How Dirt Devil's Site Gets Unusually High Sales (Includes Check Out Process Test Results)

SUMMARY: Sites that serve many masters -- ecommerce, customer service, offline retailers, warranty registration, market research -- usually suck. Too many goals equals too much mess. Consumers get fed up and leave. But somehow Dirt Devil's site pulls it off, achieving a remarkable 5-18% sales conversion rate. Discover how Dirt Devil's online team turned a terrible site into one you should steal ideas from. Plus, get the results of their tests along the way (including what happens when you *stop* requiring phone and email on your cart order form):

"When I started, we spent the first several months just working on the Internet strategy, because there wasn't really one," says Michael Crowdes, Manager Interactive Marketing & ecommerce for Royal Appliance Manufacturing - makers of Dirt Devil vacuums.

The team talked with interactive agencies, some of which suggested ideas like launching a regular Dirt Devil cleaning tips email newsletter.

But although one in ten of US households are in the market for a new vacuum at any time, "it's only for about two weeks. Other than that, vacuums are very much like tires. You don't think about them much if you don't need them."

Loads of internal departments had ideas for the site though.

o The warranty department wanted to save on data entry costs by getting consumers to register online. o Retailer relations wanted to send more consumers to brick and mortars.

o TV advertising said they'd be happy to add an URL to ads if they were sure it would convert at least as well as an 800#.

o Market research wondered if they could run surveys on the site to gauge surfers' vacuuming needs and shopping patterns.

o The parts department wondered if they could sell bags and other spare parts online.

o Customer service hoped an online FAQ could save on inbound calling costs, as well as printing and shipping extra owner's manuals to folks who lost them.

Suddenly, Crowdes' team were juggling a zillion site ideas. Could they create a site that pleased everyone?


First, the team agreed to keep the site as simple as possible by creating one overriding goal that would take precedence ruthlessly above all else. "Our strategy ended up being this very simple document. Number one, we want to make it easy for our customers to do business with us."

So, although the site served many behind-the-scenes masters, its design focused 100% on serving the consumer. How?

Tactic #1. Console-style home page leading to more details

Dirt Devil's site has 100s of pages, but the home page is extremely simple. Instead of presenting links to everything under the sun, the page uses what we like to call "console-style" design, to present one single navigation entry to each of the main groups of visitors.
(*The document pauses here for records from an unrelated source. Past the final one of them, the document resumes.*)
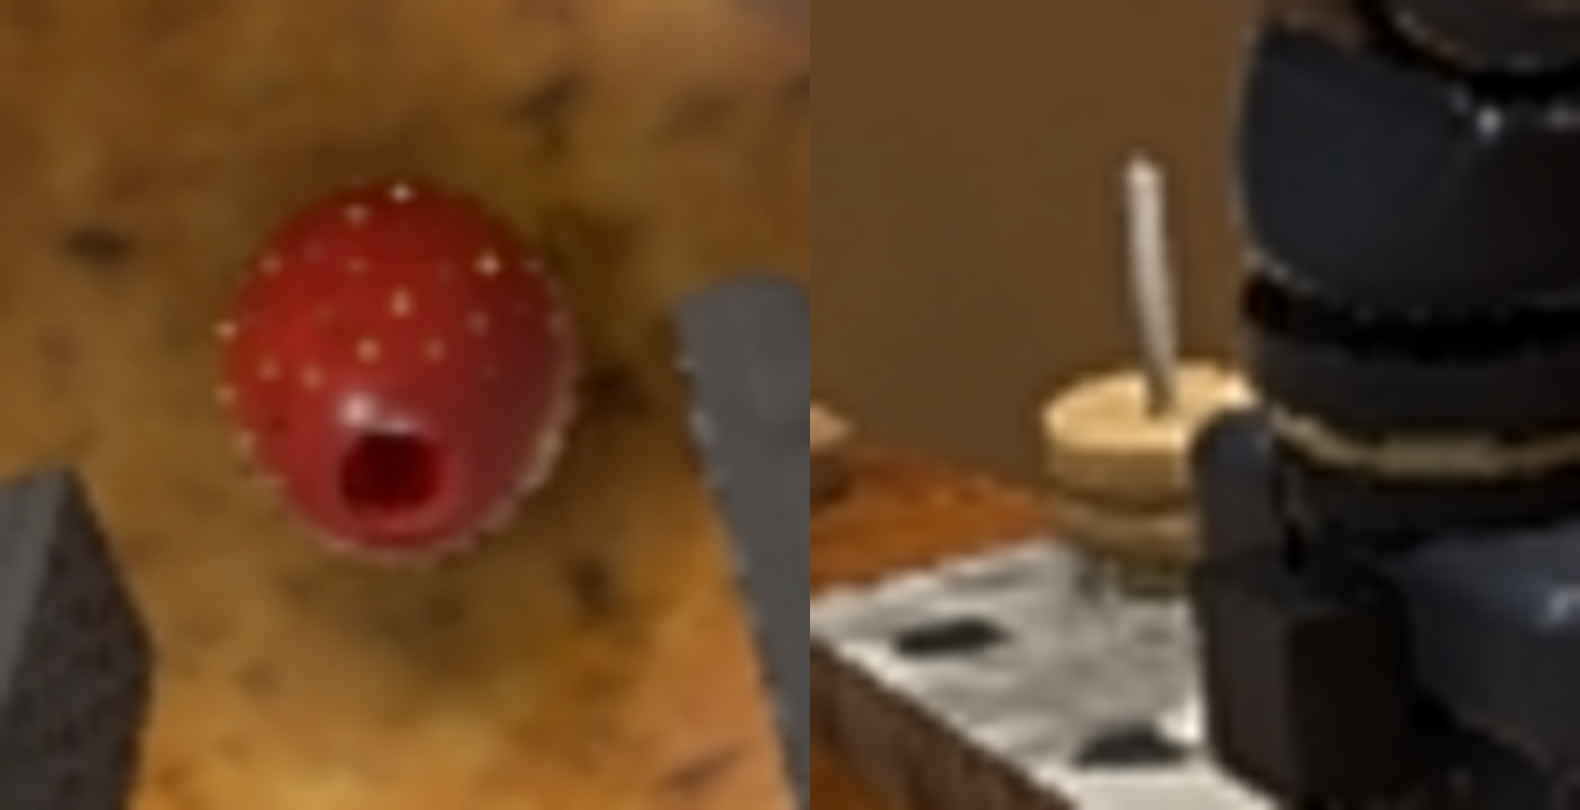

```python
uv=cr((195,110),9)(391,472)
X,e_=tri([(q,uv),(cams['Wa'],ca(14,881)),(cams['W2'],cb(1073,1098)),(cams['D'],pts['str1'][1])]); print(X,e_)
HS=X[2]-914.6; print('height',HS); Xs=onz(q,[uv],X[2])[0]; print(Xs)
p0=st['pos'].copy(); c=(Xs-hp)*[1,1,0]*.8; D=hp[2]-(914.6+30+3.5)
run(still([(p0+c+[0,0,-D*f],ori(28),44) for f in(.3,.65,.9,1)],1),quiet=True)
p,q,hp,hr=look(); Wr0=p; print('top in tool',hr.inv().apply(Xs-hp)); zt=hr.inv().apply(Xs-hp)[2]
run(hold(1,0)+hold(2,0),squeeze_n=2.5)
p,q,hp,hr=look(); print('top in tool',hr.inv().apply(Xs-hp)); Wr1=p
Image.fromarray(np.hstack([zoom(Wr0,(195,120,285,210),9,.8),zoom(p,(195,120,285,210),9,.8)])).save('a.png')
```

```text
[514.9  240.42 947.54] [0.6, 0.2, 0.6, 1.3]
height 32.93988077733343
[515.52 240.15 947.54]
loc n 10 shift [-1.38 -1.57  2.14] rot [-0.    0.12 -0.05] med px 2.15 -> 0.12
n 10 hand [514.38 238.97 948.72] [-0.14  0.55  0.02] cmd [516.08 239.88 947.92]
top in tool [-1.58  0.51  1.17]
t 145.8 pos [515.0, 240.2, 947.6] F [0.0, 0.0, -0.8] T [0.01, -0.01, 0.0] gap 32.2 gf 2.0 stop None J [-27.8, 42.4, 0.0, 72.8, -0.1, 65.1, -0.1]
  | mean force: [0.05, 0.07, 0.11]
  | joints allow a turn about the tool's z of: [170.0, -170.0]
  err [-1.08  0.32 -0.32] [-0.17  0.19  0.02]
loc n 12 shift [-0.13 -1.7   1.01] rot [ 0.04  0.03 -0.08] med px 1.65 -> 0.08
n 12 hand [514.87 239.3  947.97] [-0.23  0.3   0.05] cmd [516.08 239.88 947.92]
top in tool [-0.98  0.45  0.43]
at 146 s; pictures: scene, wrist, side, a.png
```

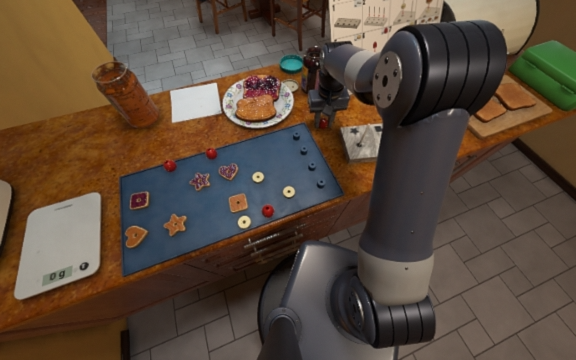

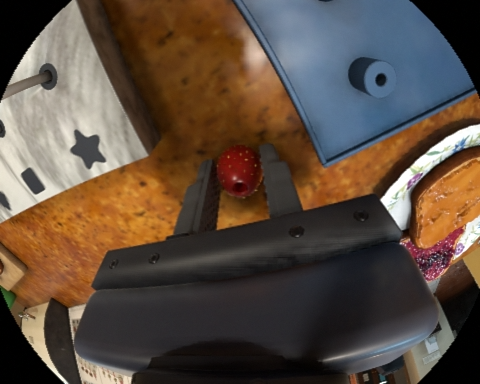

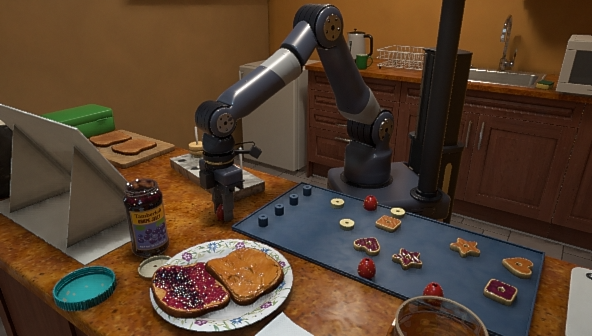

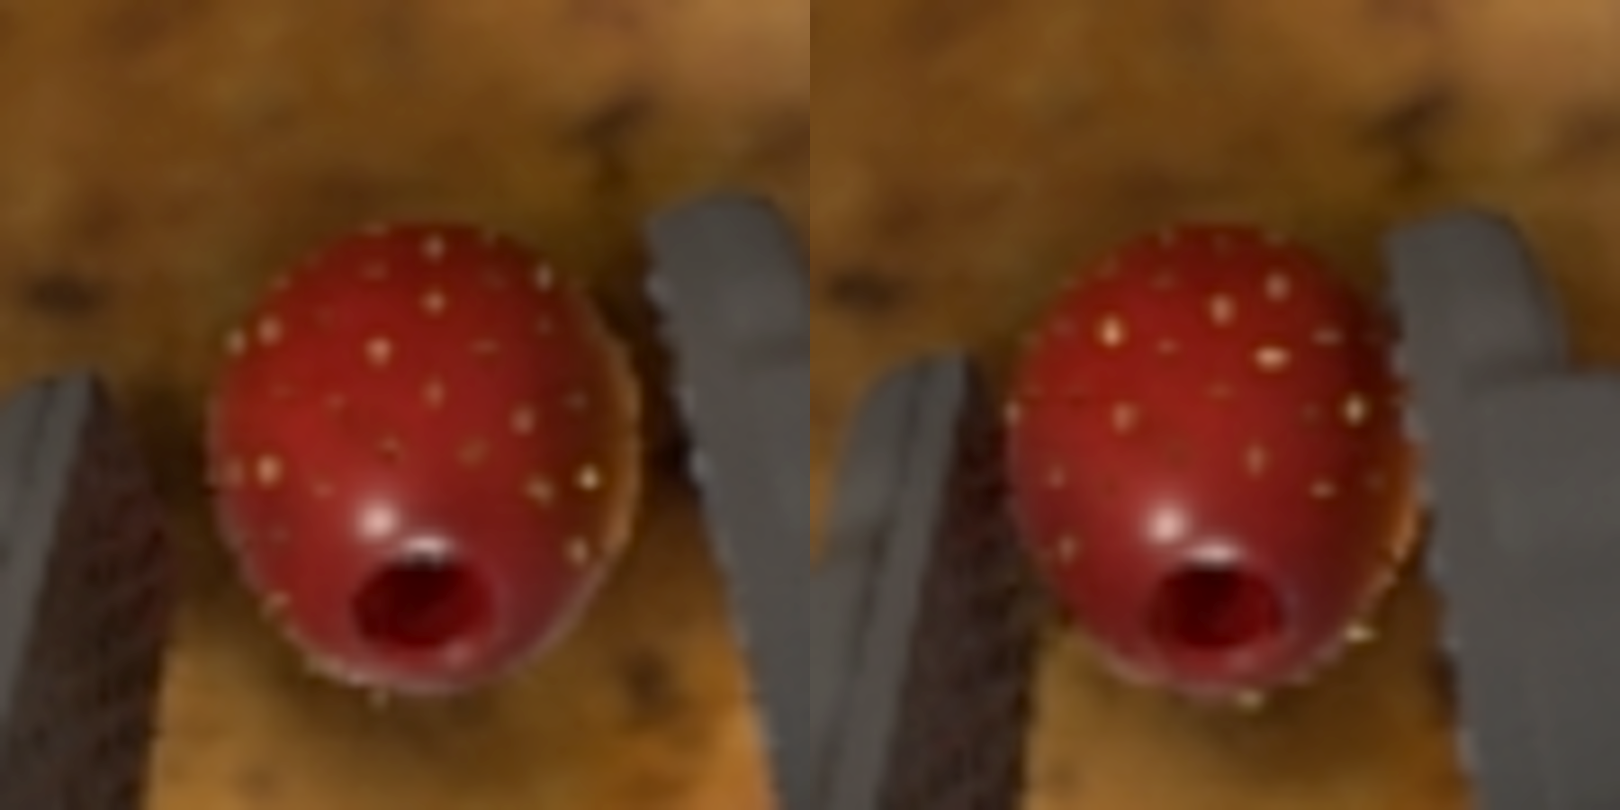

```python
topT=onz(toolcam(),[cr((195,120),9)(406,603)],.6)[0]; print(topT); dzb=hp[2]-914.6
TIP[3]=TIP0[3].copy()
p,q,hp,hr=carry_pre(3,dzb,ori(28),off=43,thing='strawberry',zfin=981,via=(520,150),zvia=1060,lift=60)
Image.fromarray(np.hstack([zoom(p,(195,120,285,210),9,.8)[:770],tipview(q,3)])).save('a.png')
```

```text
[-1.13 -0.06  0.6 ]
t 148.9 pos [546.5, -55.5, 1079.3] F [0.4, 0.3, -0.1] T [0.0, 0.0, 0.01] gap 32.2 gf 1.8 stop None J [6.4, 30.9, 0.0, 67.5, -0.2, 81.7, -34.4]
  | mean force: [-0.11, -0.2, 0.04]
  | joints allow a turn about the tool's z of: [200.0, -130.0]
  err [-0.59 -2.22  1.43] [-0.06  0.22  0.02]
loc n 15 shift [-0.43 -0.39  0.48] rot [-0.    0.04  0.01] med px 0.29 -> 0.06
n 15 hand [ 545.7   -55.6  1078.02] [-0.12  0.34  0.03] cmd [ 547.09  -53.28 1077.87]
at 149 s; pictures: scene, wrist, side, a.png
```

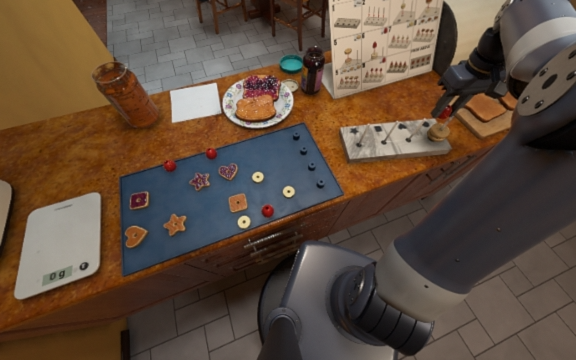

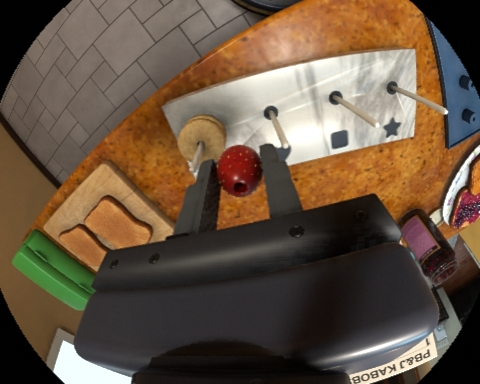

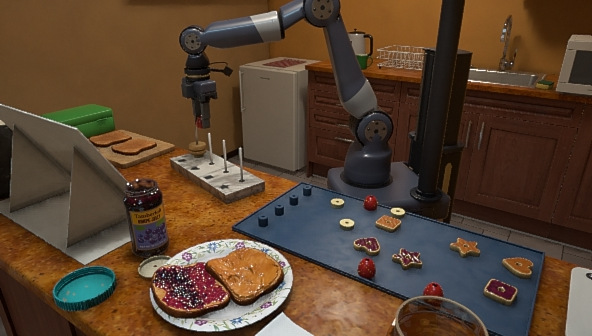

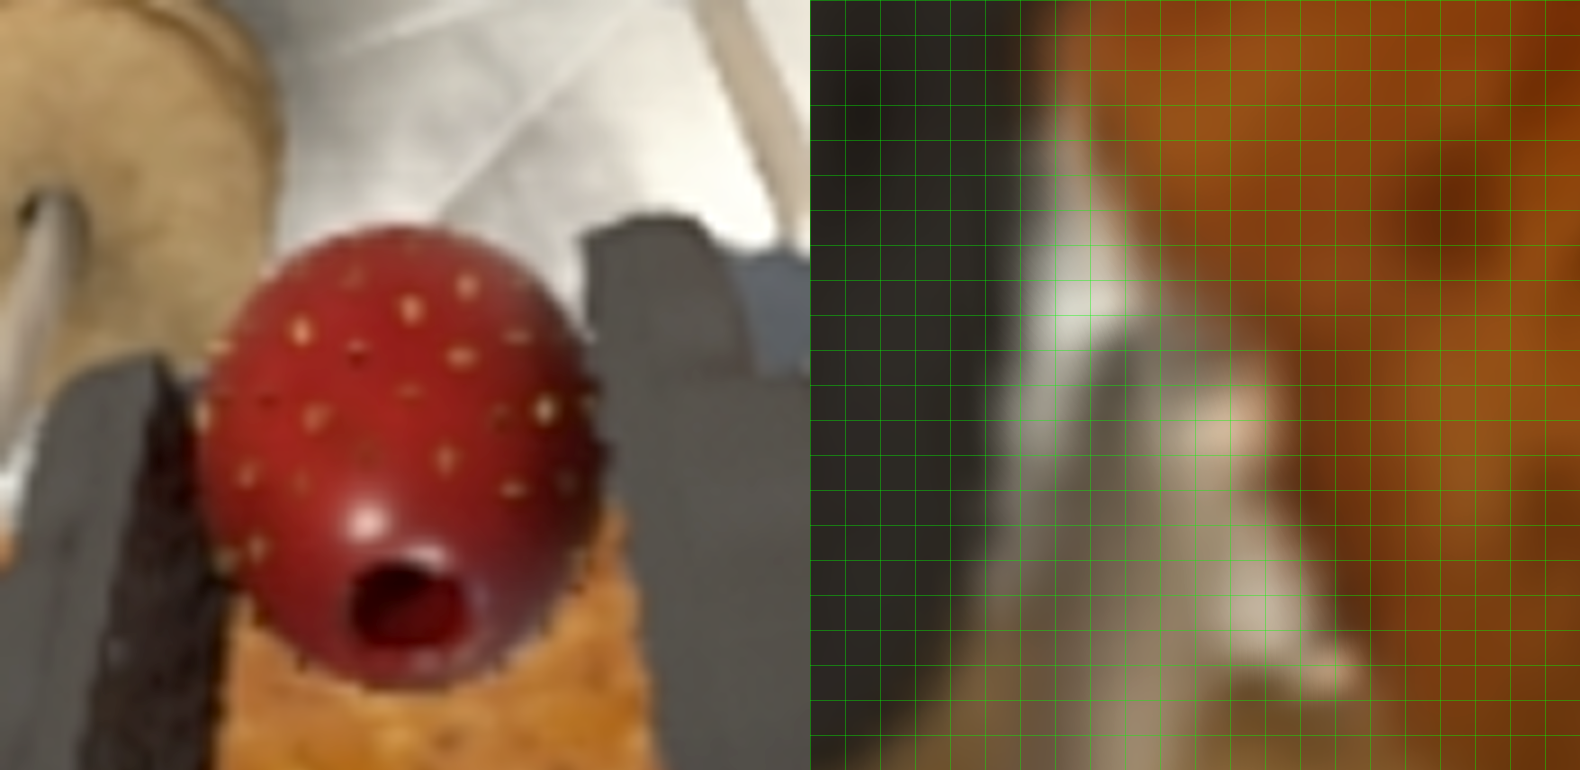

Once they click through the single navigation entryway that's clearly for them, each group finds a wealth of detailed information specifically for their needs.

To please consumers driven online by TV ads, the home page featured hero shots and offers of whatever products' ads were currently in the heaviest rotation. These consumers could click to learn more, compare products, and purchase.

To please consumers doing research online for an offline purchase, the site offered an easy-to-use yet highly sophisticated geocoding engine that sent you to the store that was truly nearest to your longitude and latitude, not just your zip code. ("You may live next to a Wal-Mart that's technically in another zip and we wouldn't want to send you to a Target that's five miles away.")

To please Dirt Devil owners, the site made it super easy to register a warranty, download owner's manual PDFs, or purchase spare parts.

To please random Web surfers and fans who drifted to the site of their own accord, the site offered an ongoing contest to win a free vacuum.

To enter, you just had to answer a few questions from Dirt Devil's market research team. On the next page, you were invited to sign up to get a one-time email ping when the next contest started. (Remember, the team decided against a regular newsletter. So this one-time ping was the only email you'd receive.)

Tactic #2. Make purchasing easier and more trustworthy

With the super-clean new design in place, the team began a series of tests to raise site revenues and really make it perform.

Test #1. Mingling the Cart and Search Results

"Something drives me nuts about most ecommerce sites," says Crowdes. "You put something into your cart, and then find yourself back at the home page. Nobody ever walks into [a brick and mortar] Target, puts something in a cart, and then finds themselves at the front door!"

So, Crowdes decided to merge the shopper's cart and their shopping search results onto one page. (Link to screenshot below.) Now, when a shopper adds something to his or her cart, the site doesn't whisk them away into a separate cart area that's inconvenient to navigate from. Instead, they see their cart details at the top of the page, and their shopping search results underneath.

Customers can check out or keep shopping equally easily.

Test #2. Making Email and Phone Optional

At first Crowdes tested putting "a fairly sizeable paragraph under where we ask for email address, about valuing trust and that emails will only be used for order confirmation."

But then he began to wonder if consumers weren't fed up with being asked for their email addresses by every site. If a consumer doesn't want to get any email -- or extend any trust -- why should they? So, he tested making email completely optional. You don't have to check or uncheck a box, you simply don't have to enter it at all if you don't want to.

At the same time Crowdes decided to test doing the same thing with phone numbers. After all, in the offline direct response world, requiring a phone number on an order form is a proven response dampener.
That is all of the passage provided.